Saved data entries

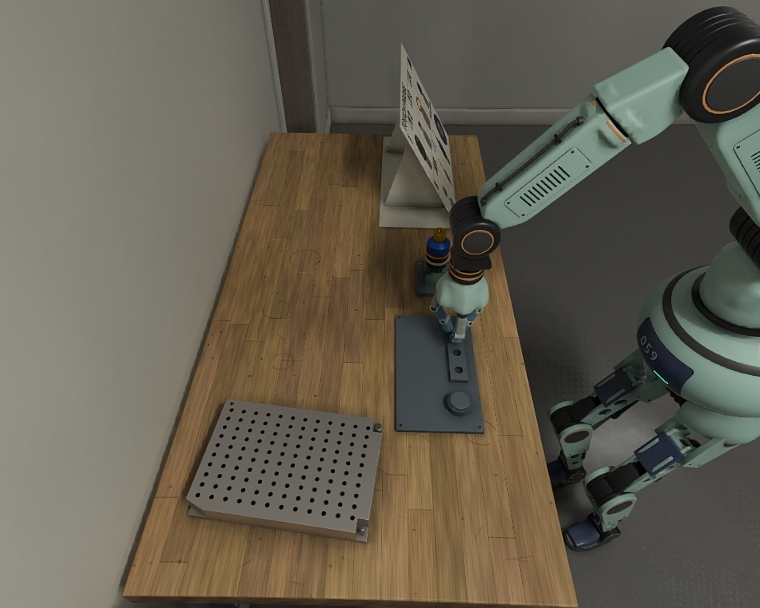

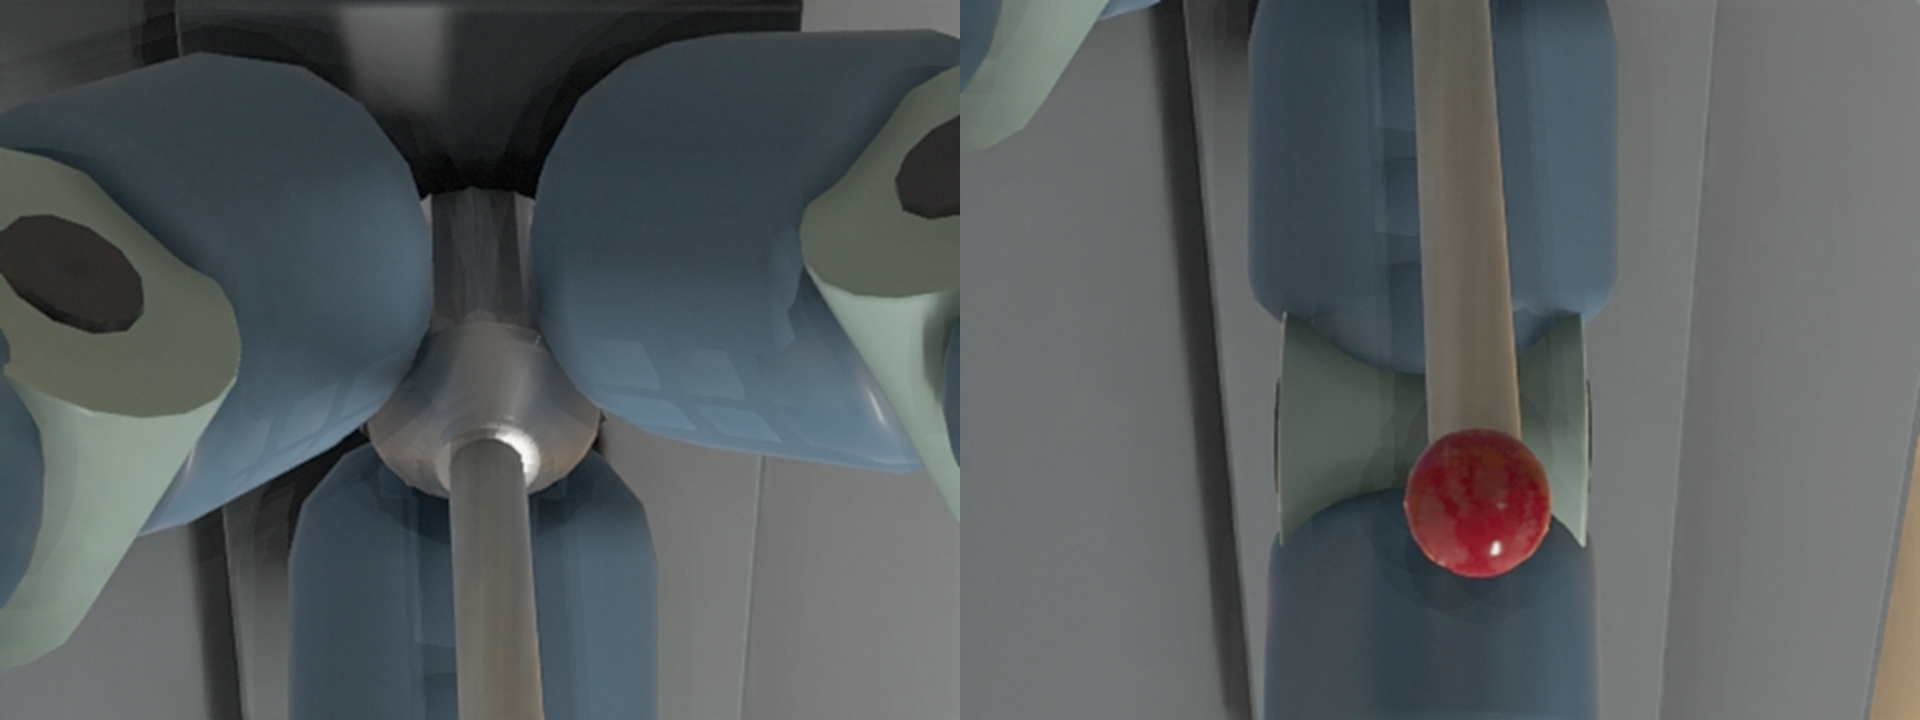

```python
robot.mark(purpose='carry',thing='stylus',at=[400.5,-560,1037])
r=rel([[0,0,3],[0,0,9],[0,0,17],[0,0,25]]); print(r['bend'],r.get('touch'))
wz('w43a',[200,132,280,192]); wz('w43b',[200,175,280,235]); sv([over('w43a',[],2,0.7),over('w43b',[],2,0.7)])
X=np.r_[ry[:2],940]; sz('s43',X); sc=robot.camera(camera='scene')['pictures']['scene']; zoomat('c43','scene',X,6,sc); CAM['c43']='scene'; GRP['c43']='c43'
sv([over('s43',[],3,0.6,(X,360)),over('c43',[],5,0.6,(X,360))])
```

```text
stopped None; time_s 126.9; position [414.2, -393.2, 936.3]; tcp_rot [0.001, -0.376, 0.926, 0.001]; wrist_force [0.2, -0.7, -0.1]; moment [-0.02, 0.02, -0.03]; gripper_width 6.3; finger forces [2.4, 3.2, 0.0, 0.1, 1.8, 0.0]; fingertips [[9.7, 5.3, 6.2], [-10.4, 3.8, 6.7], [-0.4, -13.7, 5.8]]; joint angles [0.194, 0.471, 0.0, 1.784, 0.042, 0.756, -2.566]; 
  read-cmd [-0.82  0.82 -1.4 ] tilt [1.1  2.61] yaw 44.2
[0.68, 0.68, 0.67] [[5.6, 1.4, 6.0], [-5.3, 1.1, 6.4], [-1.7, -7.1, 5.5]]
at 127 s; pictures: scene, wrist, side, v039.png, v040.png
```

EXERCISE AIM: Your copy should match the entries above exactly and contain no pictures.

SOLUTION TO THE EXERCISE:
```python
robot.mark(purpose='carry',thing='stylus',at=[400.5,-560,1037])
r=rel([[0,0,3],[0,0,9],[0,0,17],[0,0,25]]); print(r['bend'],r.get('touch'))
wz('w43a',[200,132,280,192]); wz('w43b',[200,175,280,235]); sv([over('w43a',[],2,0.7),over('w43b',[],2,0.7)])
X=np.r_[ry[:2],940]; sz('s43',X); sc=robot.camera(camera='scene')['pictures']['scene']; zoomat('c43','scene',X,6,sc); CAM['c43']='scene'; GRP['c43']='c43'
sv([over('s43',[],3,0.6,(X,360)),over('c43',[],5,0.6,(X,360))])
```

```text
stopped None; time_s 126.9; position [414.2, -393.2, 936.3]; tcp_rot [0.001, -0.376, 0.926, 0.001]; wrist_force [0.2, -0.7, -0.1]; moment [-0.02, 0.02, -0.03]; gripper_width 6.3; finger forces [2.4, 3.2, 0.0, 0.1, 1.8, 0.0]; fingertips [[9.7, 5.3, 6.2], [-10.4, 3.8, 6.7], [-0.4, -13.7, 5.8]]; joint angles [0.194, 0.471, 0.0, 1.784, 0.042, 0.756, -2.566]; 
  read-cmd [-0.82  0.82 -1.4 ] tilt [1.1  2.61] yaw 44.2
[0.68, 0.68, 0.67] [[5.6, 1.4, 6.0], [-5.3, 1.1, 6.4], [-1.7, -7.1, 5.5]]
at 127 s; pictures: scene, wrist, side, v039.png, v040.png
```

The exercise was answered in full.